With Volker Act (Part of Dodd frank Act ) in practice, the banks are suppose to limit speculaative trading and eliminate proprietary trading thus making it difficult for the banks to be profitable.

It also regulates financial firms use of derivatives to restrict banks from taking larger risks which might wreak havoc in the financial system. IT also contains provsion in regulating credit default swap which was the major cause of 2008 sub prime crisis.

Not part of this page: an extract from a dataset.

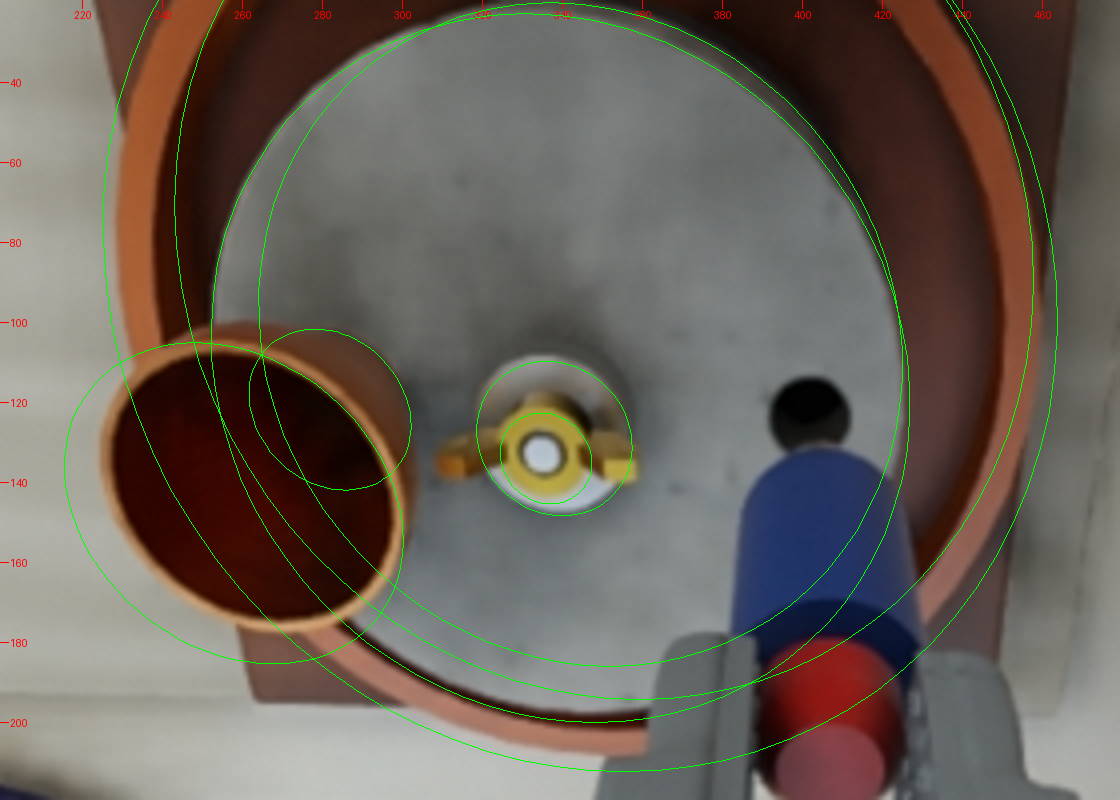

However, the community banks are at a loss because of the act as the regulations would be too stringent for them.The limited capacity would make take them out of the standardized financial modelling , might face a surge in the operational cost, unclear consequences, hampered potential growth and a reduction in the net income etc.

The difficulties are enormous for small banks which had little to do with the sub prime crisis or great depression.